Crow’s half of his split CD with Lesser consists of 25 short, mostly acoustic home recordings, including three punkish tracks recorded with Fantasy Mission Force. Pleasant, but nothing to write home about.

The cover of Frisbie again features a domestic pet out of its element — a dog in mid-air (Aqua Kitty Photoshopped the titular feline into a seal tank) — and adds a few songs by Nelson to the mix. Heavy Vegetable’s compression paradigm is operating at top efficiency here: the album’s first 26 songs (plus the six-second “Tune Travis Tune”) are over with in less than 40 minutes. They’re followed by the majestic six-minute “Going Steady With the Limes,” a slow polyrhythm that builds into an unforgettable three-part vocal arrangement.

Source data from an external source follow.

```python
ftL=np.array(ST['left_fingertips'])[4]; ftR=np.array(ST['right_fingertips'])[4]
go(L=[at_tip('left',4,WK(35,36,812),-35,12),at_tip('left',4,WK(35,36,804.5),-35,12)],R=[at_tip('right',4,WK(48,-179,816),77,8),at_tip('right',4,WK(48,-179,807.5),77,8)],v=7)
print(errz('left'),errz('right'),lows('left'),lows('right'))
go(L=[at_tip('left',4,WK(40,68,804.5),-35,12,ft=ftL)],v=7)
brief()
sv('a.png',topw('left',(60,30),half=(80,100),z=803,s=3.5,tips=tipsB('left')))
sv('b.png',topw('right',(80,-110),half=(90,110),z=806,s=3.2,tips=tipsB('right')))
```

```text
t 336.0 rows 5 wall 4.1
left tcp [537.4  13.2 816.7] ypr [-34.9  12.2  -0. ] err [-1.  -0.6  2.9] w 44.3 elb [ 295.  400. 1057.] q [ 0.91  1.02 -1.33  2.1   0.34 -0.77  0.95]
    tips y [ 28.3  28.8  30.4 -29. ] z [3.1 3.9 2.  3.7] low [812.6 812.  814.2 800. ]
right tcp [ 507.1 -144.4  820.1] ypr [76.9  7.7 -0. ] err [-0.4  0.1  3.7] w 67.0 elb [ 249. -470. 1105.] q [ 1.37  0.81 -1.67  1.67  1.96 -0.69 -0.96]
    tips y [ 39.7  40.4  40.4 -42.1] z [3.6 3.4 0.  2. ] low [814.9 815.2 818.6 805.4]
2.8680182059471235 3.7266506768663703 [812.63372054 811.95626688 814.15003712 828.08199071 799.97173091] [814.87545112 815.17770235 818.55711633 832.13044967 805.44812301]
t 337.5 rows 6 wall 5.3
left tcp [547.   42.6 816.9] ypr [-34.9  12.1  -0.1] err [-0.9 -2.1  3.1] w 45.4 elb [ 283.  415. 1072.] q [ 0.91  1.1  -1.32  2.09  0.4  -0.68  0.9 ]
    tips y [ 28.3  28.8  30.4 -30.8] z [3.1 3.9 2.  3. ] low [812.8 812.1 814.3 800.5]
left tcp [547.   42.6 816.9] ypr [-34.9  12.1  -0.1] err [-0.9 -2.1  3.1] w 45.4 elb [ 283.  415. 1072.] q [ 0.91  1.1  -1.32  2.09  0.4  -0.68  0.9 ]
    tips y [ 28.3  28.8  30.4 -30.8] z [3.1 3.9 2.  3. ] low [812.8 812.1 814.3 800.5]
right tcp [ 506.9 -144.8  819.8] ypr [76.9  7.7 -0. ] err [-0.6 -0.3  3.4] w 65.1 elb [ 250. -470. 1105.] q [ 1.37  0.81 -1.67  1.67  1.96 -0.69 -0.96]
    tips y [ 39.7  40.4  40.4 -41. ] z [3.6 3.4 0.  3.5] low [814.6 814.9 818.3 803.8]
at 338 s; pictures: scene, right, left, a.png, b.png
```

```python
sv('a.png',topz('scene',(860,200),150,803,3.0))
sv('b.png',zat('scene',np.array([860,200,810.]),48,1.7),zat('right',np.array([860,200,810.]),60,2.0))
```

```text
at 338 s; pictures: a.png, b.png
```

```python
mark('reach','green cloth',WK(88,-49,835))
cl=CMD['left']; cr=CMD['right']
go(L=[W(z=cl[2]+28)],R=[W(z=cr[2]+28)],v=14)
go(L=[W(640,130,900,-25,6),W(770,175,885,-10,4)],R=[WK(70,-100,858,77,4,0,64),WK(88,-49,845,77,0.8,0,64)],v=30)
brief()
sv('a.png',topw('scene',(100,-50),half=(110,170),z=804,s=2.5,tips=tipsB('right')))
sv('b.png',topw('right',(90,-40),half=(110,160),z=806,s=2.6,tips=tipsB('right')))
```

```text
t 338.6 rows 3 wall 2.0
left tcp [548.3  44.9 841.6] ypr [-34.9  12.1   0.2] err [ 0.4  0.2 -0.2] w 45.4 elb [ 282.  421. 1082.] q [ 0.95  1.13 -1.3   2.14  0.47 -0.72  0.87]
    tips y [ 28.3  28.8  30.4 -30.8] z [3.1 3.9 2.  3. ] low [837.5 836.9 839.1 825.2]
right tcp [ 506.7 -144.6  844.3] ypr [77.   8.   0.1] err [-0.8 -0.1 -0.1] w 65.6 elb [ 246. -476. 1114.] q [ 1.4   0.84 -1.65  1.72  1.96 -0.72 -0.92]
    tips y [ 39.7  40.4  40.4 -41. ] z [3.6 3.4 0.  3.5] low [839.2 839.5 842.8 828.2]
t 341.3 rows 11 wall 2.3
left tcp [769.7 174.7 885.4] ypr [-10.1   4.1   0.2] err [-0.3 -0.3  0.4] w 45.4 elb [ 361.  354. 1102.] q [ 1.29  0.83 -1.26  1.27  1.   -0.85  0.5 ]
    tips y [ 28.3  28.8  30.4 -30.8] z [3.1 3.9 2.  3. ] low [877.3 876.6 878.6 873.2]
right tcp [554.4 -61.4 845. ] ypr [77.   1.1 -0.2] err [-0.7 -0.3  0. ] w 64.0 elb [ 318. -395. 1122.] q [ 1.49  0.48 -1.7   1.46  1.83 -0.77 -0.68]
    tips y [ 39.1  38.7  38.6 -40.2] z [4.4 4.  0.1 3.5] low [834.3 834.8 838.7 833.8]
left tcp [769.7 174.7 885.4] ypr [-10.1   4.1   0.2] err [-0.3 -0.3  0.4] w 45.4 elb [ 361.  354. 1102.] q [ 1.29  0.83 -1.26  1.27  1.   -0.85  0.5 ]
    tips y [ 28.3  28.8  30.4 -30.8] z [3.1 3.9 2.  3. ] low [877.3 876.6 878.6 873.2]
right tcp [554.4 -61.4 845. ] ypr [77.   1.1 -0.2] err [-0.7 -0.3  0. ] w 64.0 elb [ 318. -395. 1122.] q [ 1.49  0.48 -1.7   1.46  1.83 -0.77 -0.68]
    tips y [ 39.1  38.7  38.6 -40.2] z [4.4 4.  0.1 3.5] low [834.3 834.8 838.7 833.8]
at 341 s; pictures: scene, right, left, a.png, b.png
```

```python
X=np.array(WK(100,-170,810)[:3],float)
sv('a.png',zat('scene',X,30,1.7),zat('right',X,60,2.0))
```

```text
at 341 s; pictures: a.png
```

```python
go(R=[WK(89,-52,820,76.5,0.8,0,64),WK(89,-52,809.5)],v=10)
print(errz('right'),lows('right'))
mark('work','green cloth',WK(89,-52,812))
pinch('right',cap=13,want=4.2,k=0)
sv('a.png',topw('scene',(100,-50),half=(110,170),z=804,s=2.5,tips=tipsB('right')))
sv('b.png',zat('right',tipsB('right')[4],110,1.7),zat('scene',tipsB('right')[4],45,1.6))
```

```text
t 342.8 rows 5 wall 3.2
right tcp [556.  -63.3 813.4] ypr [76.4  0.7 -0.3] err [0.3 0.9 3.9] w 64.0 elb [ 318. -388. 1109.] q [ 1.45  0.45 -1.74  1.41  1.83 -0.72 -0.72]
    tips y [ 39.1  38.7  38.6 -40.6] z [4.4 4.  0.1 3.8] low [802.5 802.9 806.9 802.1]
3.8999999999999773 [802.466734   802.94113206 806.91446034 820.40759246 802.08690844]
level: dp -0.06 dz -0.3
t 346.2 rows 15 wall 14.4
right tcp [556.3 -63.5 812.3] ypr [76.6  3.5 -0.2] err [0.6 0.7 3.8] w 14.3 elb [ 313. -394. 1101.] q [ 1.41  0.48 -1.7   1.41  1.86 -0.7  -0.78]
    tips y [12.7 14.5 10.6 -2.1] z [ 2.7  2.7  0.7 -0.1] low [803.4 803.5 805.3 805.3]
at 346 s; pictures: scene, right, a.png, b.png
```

Song topics include friends in the band, Wesley Willis (notably the hum-along 81-second “Song for Wesley”), Crow’s stolen guitar (“Spatula”) and whatever else came to mind (“It’s so fucking hard to find a job/when you don’t drive/I don’t even fucking know how/My rent is way overdue”). It’s a wonderful album; unfortunately, the band split in the middle of a subsequent tour.

In ’96, New Jersey native Crow released Lactose Adept, a 30-song solo album recorded on borrowed tape machines, while launching a new band, Thingy (named for a song on the first Heavy Veg LP) with Tenuta.